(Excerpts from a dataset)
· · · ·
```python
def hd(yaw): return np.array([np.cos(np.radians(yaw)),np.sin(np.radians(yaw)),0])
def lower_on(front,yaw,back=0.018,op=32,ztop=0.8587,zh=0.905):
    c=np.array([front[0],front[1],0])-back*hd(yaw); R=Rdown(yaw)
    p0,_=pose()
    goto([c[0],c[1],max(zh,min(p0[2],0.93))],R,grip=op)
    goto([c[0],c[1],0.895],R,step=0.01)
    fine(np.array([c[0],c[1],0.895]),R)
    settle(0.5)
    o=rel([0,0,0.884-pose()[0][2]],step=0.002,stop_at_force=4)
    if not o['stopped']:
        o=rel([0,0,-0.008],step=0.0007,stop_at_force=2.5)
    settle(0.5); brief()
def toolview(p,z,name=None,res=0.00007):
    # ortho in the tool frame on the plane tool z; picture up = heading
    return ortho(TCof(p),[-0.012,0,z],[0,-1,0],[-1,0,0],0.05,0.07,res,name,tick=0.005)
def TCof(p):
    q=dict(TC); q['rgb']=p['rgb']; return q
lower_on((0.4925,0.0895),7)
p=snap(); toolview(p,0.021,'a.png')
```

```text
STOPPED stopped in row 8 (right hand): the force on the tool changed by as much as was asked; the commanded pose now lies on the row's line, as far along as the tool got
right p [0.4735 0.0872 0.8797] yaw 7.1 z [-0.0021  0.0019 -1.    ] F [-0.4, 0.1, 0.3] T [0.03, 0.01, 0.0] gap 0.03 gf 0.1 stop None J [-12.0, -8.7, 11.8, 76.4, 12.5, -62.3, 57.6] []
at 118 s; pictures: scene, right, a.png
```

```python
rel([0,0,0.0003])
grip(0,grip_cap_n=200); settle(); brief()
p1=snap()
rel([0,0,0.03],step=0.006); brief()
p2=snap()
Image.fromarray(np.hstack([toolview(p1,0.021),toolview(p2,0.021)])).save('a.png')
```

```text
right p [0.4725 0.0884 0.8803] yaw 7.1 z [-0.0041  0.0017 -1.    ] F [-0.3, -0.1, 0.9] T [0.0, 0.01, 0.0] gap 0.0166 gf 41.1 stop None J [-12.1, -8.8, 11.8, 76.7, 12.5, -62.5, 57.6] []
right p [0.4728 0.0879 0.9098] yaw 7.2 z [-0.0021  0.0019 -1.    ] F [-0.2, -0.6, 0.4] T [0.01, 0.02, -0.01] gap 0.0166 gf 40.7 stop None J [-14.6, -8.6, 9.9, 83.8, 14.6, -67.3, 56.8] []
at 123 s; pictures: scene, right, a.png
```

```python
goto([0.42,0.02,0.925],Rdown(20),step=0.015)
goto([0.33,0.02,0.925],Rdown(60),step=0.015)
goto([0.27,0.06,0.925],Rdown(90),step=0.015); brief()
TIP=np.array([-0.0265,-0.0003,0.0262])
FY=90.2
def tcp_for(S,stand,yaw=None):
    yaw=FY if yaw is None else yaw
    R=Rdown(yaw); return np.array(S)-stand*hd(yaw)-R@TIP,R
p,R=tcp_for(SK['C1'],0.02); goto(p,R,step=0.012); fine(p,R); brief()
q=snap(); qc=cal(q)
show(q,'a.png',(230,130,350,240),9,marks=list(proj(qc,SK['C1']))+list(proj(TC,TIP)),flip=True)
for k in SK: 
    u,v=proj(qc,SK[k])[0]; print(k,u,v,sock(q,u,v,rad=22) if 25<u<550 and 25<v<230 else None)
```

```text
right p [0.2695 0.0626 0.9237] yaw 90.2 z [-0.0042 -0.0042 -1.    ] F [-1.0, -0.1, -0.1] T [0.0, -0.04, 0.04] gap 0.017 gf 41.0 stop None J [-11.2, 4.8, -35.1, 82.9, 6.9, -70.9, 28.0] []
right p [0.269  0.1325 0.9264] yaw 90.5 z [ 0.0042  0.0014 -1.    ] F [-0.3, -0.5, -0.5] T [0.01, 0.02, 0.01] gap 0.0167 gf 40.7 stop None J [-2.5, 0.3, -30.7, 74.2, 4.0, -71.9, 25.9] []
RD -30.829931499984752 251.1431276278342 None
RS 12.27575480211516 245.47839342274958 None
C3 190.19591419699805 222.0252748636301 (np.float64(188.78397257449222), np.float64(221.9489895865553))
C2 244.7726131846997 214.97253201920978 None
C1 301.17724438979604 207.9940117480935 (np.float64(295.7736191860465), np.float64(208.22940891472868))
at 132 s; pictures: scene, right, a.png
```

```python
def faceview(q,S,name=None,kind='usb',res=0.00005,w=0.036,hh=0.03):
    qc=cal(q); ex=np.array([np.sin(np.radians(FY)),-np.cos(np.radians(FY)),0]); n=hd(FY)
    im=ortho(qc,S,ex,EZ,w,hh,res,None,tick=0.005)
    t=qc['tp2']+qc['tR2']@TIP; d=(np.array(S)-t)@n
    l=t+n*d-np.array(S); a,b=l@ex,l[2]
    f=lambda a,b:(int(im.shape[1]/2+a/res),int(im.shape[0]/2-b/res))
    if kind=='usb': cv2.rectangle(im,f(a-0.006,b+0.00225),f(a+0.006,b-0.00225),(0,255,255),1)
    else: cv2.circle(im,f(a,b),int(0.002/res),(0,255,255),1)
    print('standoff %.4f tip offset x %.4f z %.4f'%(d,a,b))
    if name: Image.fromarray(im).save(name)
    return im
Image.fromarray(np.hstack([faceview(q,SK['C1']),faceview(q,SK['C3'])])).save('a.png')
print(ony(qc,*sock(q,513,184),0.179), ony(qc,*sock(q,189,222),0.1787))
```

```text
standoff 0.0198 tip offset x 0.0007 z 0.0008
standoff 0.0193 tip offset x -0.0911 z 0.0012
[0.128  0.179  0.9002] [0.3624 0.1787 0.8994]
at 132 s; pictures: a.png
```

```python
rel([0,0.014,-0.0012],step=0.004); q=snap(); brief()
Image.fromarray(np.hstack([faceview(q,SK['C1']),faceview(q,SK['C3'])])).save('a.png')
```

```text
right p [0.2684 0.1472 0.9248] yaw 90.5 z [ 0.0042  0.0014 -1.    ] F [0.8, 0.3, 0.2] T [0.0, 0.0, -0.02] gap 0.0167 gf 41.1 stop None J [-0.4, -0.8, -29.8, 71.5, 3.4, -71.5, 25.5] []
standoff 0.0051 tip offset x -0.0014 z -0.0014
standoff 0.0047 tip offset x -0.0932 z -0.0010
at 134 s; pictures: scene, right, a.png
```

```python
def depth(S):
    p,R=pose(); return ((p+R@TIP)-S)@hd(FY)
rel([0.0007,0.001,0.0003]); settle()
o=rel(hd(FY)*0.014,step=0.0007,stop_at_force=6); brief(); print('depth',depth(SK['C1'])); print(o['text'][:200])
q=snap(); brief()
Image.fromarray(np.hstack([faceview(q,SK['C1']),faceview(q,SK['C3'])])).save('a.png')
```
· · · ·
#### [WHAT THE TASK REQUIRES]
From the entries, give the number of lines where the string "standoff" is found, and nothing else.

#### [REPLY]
5